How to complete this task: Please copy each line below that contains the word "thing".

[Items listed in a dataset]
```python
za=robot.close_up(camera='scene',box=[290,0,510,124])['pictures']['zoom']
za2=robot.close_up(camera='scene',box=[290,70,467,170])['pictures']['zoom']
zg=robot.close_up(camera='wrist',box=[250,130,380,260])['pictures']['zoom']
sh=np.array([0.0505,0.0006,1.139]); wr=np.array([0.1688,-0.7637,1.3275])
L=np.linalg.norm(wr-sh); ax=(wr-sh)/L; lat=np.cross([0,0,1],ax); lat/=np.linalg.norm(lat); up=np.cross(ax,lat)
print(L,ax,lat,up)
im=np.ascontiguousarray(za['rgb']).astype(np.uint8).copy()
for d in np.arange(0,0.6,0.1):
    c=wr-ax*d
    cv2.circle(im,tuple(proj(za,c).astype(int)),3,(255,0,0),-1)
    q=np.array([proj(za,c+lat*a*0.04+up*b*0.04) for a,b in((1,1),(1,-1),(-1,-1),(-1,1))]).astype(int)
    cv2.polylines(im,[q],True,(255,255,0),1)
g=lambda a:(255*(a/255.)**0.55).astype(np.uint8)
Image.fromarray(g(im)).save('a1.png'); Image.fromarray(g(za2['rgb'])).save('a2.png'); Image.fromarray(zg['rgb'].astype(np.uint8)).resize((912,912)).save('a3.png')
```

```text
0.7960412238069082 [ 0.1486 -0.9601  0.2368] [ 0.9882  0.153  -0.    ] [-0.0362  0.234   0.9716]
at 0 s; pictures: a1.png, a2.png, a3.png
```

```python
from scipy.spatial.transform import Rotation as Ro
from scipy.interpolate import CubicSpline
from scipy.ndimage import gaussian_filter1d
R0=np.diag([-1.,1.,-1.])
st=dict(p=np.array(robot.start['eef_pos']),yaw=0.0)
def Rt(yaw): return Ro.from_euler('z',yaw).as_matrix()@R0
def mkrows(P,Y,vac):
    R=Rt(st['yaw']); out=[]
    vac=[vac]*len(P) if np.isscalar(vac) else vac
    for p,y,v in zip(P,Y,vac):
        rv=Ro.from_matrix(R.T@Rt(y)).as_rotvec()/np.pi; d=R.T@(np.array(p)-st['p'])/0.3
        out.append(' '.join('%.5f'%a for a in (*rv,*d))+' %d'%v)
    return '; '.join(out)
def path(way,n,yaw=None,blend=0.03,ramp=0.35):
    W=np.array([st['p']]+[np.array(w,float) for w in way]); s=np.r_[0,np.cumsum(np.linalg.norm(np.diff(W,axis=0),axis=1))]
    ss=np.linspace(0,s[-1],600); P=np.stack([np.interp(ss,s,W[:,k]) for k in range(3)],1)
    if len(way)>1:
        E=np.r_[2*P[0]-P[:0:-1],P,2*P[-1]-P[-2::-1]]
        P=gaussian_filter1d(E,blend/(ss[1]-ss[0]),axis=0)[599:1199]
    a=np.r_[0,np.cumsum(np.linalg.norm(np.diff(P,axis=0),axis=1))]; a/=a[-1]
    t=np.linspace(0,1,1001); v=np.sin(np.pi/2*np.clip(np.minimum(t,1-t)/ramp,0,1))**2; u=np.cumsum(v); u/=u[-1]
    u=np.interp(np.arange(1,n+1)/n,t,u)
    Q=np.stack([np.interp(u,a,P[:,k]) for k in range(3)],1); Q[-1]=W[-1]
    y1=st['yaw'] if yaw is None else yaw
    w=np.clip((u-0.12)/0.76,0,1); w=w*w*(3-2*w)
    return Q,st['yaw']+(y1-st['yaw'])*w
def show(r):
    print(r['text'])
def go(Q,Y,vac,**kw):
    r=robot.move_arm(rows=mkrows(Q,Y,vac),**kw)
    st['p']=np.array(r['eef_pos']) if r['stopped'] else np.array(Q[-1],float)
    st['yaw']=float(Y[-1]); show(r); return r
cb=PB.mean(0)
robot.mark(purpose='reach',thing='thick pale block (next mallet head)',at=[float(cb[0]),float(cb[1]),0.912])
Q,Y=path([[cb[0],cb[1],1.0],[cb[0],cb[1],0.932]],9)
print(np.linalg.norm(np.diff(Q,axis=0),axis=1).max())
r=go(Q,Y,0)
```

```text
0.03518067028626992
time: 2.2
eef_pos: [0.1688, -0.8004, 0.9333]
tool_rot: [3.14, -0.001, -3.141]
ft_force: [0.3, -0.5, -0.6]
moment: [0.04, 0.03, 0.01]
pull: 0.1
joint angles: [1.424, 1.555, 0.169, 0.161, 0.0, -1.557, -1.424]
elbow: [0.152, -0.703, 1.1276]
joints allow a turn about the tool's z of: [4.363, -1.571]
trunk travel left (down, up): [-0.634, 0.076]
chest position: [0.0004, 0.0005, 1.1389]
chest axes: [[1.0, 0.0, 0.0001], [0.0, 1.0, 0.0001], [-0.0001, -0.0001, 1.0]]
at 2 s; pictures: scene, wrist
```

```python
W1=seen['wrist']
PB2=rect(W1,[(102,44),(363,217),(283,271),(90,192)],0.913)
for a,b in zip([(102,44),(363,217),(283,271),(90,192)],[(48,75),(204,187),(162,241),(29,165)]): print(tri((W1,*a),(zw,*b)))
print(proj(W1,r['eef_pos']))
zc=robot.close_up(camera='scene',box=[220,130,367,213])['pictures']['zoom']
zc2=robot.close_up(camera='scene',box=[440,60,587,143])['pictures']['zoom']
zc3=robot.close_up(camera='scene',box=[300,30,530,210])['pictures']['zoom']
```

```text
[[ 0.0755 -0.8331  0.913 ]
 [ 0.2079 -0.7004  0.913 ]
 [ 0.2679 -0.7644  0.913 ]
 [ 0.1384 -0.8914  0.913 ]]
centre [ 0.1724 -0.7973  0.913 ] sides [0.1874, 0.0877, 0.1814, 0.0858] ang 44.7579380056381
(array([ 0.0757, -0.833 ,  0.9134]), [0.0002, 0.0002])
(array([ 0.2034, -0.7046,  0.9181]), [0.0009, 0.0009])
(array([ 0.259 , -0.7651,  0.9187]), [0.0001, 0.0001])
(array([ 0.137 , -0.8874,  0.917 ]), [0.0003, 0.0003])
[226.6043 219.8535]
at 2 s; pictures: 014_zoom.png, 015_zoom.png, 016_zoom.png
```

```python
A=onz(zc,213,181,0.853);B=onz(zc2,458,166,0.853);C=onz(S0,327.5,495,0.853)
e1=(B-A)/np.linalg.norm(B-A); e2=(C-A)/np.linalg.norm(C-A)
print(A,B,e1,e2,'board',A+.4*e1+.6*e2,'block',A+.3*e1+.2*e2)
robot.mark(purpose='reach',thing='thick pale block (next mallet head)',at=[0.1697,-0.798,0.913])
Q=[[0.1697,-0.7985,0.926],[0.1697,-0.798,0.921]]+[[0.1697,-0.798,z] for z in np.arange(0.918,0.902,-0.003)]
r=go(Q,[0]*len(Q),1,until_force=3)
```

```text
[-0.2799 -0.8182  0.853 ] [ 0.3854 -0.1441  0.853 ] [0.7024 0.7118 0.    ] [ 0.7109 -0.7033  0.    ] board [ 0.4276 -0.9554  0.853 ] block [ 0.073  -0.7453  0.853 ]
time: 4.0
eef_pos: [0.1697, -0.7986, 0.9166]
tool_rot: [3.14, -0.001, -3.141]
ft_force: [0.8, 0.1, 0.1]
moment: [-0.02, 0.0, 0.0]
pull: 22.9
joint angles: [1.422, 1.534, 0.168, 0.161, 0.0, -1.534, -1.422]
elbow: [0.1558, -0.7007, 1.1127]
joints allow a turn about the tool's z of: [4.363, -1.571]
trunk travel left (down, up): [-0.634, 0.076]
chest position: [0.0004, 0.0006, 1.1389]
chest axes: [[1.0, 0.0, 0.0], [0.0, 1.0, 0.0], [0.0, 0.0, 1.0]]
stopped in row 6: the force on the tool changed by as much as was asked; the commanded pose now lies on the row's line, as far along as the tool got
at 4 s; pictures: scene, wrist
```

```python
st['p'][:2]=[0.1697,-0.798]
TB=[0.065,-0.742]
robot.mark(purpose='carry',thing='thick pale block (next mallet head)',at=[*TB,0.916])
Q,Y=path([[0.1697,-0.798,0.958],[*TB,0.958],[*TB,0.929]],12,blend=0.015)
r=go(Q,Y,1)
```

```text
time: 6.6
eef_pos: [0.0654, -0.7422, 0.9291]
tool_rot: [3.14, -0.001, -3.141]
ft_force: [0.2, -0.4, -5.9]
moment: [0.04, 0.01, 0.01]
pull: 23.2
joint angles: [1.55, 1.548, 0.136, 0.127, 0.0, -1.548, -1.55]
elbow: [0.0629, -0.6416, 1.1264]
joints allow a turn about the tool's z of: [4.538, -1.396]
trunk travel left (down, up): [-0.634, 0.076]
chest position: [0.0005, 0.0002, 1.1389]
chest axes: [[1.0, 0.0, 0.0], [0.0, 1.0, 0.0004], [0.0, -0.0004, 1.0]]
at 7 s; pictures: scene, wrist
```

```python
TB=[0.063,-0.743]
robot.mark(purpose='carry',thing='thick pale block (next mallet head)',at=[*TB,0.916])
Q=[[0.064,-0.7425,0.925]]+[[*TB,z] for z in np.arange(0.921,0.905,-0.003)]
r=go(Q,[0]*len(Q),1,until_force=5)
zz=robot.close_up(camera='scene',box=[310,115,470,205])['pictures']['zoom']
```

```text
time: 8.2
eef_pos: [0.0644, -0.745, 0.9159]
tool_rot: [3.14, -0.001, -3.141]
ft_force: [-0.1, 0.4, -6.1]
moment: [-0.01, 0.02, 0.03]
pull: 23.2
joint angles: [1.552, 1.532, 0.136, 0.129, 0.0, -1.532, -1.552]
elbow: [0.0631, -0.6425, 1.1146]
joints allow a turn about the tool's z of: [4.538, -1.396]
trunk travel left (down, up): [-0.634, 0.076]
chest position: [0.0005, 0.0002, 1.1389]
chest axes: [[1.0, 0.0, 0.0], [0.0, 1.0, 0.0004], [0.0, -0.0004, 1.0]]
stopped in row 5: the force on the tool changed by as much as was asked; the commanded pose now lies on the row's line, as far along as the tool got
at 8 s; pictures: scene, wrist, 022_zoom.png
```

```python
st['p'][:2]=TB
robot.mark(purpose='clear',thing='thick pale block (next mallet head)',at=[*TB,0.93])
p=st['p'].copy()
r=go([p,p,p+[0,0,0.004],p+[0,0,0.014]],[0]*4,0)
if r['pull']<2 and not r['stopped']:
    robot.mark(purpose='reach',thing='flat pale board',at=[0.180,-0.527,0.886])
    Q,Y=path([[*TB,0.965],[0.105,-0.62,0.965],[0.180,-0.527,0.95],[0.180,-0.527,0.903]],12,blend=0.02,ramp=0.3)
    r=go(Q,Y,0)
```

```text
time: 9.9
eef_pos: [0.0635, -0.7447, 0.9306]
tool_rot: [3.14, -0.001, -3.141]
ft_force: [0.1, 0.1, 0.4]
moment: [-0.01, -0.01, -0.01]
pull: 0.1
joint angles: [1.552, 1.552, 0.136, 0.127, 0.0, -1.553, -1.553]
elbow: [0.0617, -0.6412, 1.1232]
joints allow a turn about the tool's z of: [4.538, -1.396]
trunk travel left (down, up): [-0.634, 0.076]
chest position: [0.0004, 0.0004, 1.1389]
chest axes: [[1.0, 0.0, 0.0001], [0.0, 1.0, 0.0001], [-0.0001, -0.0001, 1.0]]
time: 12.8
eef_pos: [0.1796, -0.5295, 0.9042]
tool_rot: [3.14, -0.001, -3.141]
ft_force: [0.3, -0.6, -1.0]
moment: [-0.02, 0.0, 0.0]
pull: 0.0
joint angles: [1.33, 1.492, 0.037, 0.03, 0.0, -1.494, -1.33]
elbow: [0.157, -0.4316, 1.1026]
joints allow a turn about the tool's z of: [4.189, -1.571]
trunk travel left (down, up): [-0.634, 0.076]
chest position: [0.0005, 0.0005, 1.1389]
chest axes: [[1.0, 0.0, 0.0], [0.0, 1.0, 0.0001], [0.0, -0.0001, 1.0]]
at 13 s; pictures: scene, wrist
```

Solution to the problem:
robot.mark(purpose='reach',thing='thick pale block (next mallet head)',at=[float(cb[0]),float(cb[1]),0.912])
robot.mark(purpose='reach',thing='thick pale block (next mallet head)',at=[0.1697,-0.798,0.913])
robot.mark(purpose='carry',thing='thick pale block (next mallet head)',at=[*TB,0.916])
robot.mark(purpose='carry',thing='thick pale block (next mallet head)',at=[*TB,0.916])
robot.mark(purpose='clear',thing='thick pale block (next mallet head)',at=[*TB,0.93])
    robot.mark(purpose='reach',thing='flat pale board',at=[0.180,-0.527,0.886])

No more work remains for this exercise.